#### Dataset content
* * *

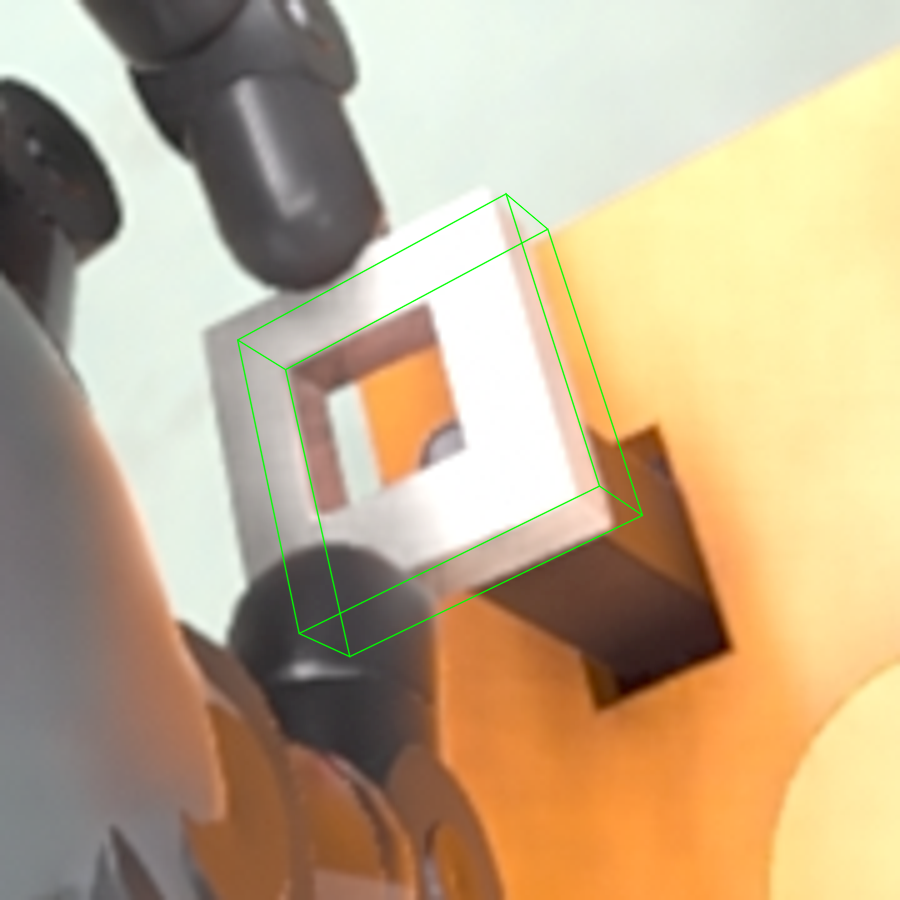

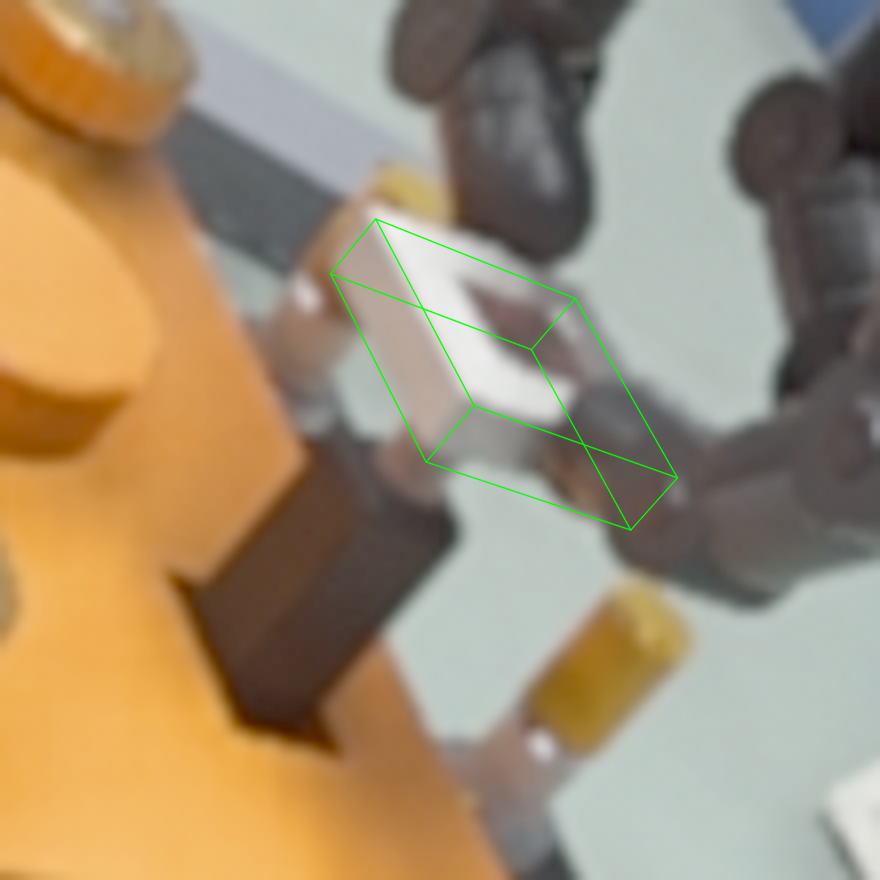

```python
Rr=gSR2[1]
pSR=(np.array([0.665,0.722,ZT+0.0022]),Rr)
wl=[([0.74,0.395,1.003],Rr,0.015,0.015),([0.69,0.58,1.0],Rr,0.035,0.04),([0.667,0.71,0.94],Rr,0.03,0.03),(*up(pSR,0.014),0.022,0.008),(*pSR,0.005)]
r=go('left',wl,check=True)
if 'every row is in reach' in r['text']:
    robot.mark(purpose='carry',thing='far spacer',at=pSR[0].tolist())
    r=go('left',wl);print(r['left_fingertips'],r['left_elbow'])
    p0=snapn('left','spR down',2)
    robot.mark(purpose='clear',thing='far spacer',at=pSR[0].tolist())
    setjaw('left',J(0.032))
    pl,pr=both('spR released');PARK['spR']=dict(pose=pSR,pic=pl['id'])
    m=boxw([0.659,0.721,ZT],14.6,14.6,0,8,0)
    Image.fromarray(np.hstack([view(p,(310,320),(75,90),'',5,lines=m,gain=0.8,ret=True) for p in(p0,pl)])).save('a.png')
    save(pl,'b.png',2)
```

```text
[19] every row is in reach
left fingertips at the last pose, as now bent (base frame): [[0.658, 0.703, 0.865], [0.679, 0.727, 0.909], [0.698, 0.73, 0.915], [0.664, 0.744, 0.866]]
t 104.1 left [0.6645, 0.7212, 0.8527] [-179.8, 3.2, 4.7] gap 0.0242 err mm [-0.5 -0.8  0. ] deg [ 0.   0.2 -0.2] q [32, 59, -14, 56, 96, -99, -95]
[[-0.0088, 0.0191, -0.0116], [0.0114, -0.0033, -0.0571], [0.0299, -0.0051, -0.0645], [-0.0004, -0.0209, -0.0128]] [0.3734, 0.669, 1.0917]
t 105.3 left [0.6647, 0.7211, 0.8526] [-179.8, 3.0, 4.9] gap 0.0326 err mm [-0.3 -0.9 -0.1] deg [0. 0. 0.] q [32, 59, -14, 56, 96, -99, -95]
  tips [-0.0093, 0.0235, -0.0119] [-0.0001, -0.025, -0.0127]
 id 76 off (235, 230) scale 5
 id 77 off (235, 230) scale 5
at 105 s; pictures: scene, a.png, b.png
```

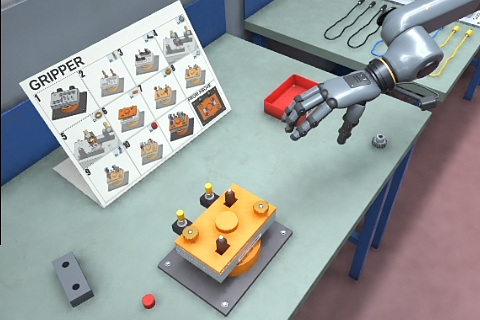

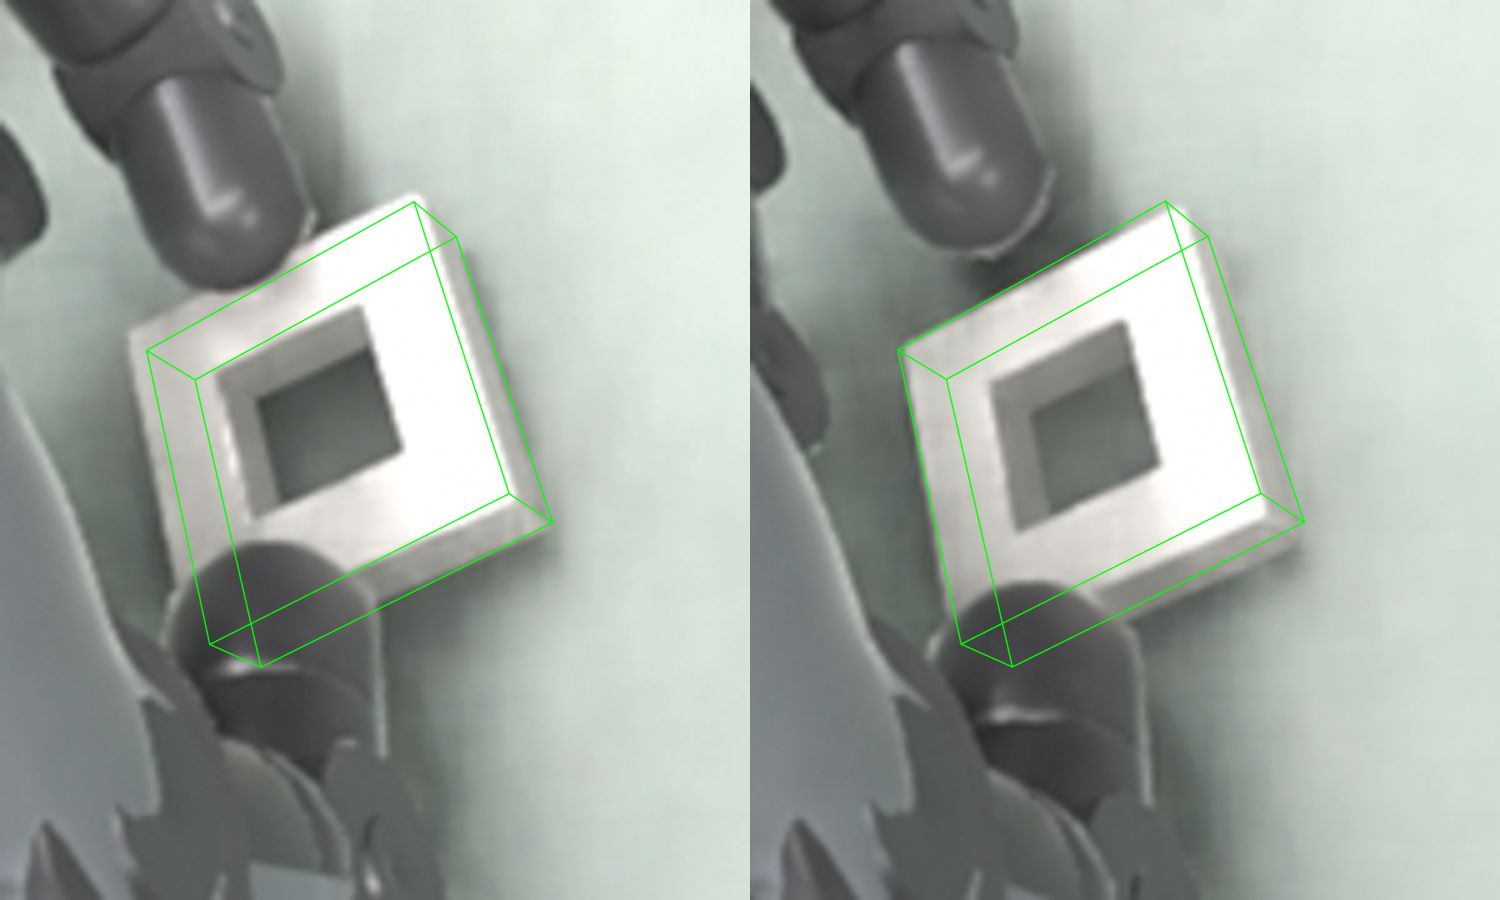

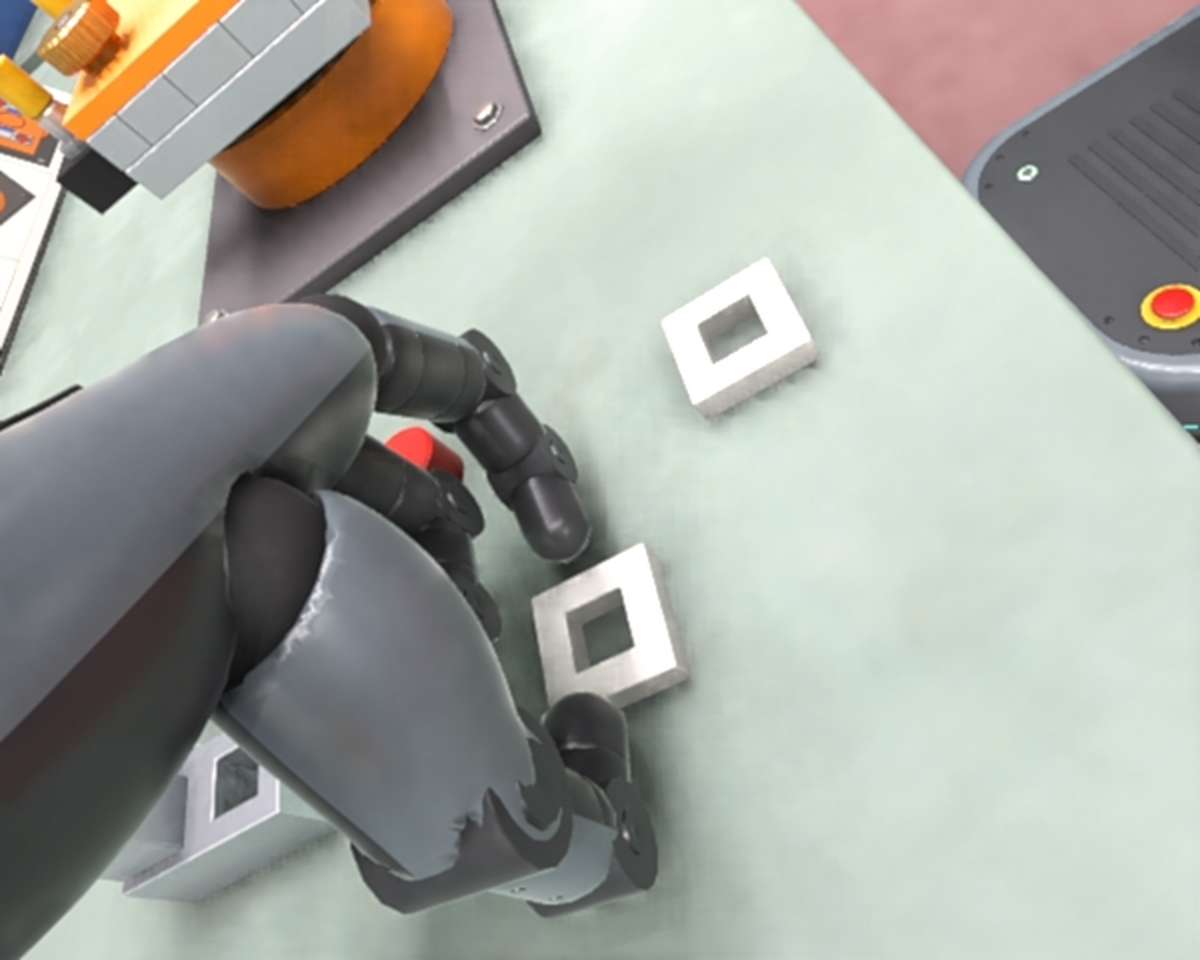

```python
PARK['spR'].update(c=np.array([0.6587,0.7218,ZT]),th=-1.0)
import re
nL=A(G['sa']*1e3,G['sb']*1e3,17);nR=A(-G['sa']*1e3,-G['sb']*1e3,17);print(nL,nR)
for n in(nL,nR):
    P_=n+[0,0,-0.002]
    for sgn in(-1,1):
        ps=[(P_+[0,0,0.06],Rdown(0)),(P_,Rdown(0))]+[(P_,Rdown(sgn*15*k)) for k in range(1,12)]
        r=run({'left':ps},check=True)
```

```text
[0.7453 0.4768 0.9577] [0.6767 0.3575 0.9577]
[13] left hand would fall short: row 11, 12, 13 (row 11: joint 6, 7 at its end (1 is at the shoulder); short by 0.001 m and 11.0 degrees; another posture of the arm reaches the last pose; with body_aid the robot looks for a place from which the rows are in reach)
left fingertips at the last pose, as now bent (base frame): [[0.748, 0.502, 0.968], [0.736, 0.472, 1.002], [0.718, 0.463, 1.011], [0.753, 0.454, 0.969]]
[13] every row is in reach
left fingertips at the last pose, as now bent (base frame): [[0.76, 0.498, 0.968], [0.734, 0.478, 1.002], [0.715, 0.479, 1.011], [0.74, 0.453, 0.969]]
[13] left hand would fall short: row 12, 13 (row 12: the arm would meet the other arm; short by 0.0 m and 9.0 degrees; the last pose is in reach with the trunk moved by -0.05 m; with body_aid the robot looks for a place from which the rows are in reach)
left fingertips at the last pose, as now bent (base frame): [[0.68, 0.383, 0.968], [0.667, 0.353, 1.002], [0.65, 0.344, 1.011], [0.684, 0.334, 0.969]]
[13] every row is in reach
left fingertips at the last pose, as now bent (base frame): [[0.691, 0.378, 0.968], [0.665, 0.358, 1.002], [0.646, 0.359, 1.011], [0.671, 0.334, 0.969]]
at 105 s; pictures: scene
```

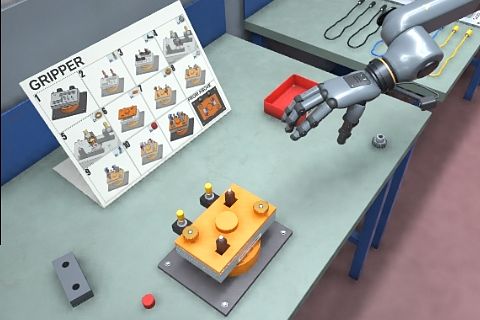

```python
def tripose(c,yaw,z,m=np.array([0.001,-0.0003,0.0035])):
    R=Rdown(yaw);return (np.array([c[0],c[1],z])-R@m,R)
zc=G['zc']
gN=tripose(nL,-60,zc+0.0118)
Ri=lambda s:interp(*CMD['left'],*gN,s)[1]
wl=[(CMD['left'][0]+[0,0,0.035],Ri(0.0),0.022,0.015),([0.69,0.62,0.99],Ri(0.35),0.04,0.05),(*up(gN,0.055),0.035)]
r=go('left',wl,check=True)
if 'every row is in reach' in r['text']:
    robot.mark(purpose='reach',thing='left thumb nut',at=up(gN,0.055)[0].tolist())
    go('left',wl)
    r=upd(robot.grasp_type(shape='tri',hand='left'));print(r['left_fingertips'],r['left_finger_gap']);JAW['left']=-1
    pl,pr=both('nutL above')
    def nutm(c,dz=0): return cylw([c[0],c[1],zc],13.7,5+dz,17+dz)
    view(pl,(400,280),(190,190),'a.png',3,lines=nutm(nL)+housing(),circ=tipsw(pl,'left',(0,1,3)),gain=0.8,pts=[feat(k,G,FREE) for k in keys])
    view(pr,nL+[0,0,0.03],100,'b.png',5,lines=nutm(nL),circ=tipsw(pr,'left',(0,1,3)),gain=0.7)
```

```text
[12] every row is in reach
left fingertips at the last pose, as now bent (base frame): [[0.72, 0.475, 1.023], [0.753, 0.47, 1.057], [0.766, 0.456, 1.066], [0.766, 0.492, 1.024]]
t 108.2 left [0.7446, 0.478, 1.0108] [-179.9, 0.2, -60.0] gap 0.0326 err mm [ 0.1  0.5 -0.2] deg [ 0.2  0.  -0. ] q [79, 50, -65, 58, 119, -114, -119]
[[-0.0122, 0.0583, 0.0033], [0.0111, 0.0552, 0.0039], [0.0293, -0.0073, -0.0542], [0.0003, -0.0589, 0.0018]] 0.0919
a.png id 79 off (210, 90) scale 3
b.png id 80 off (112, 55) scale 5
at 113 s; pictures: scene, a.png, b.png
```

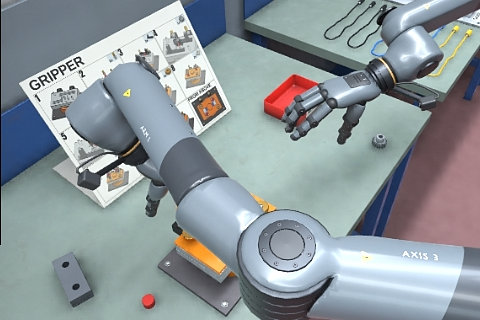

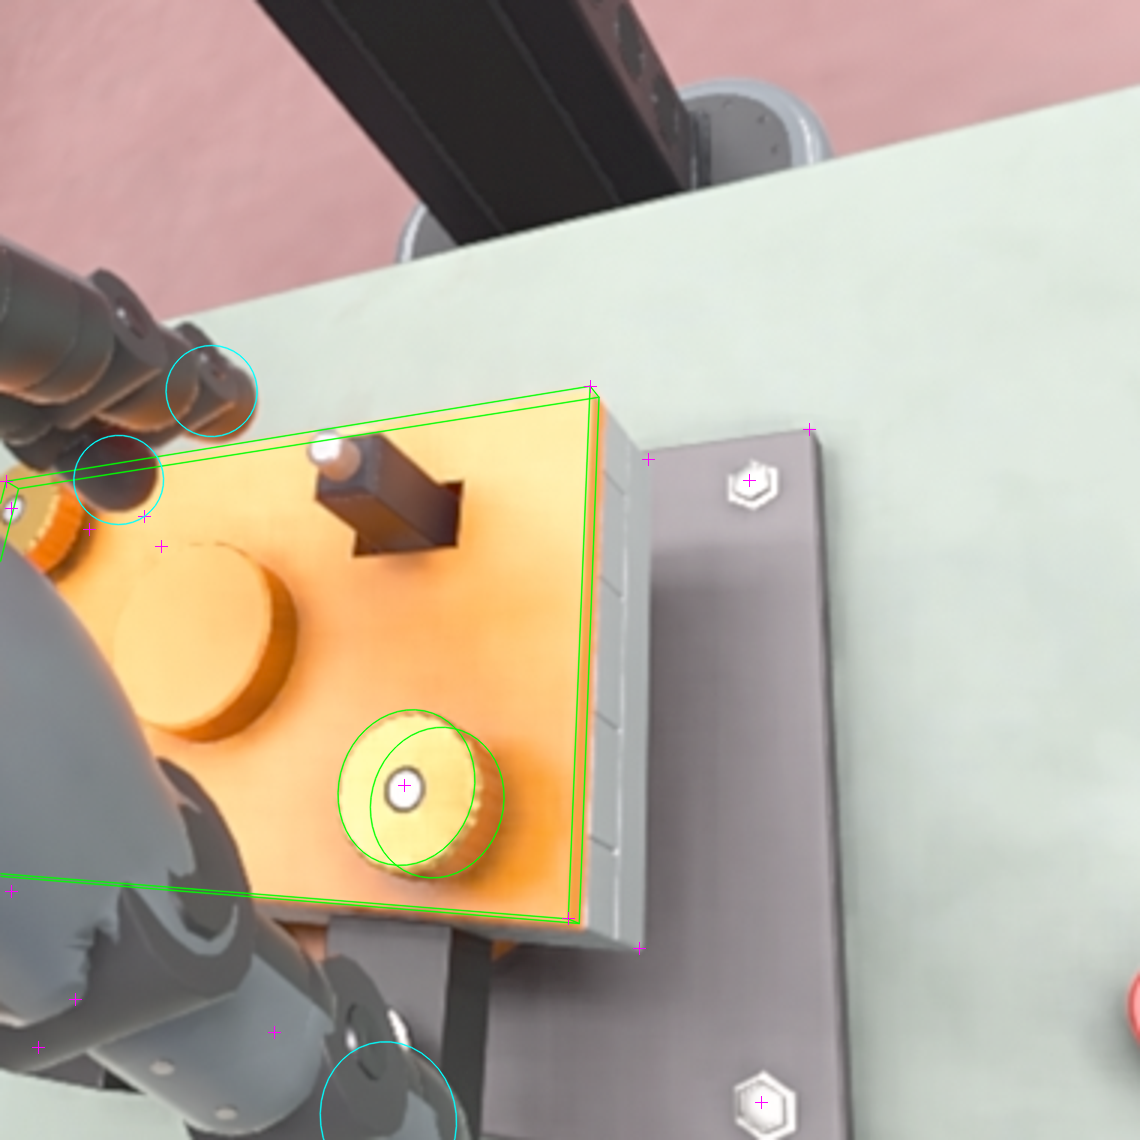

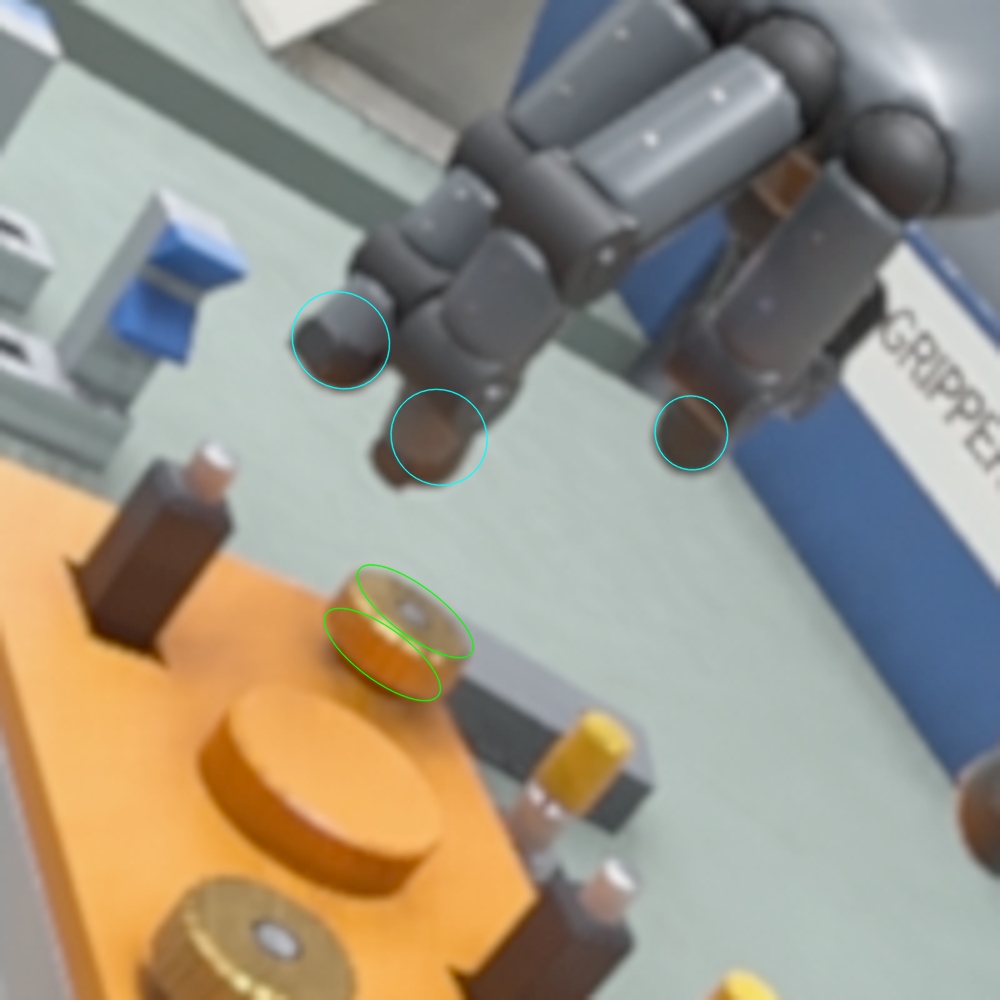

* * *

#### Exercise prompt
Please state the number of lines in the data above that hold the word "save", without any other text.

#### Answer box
2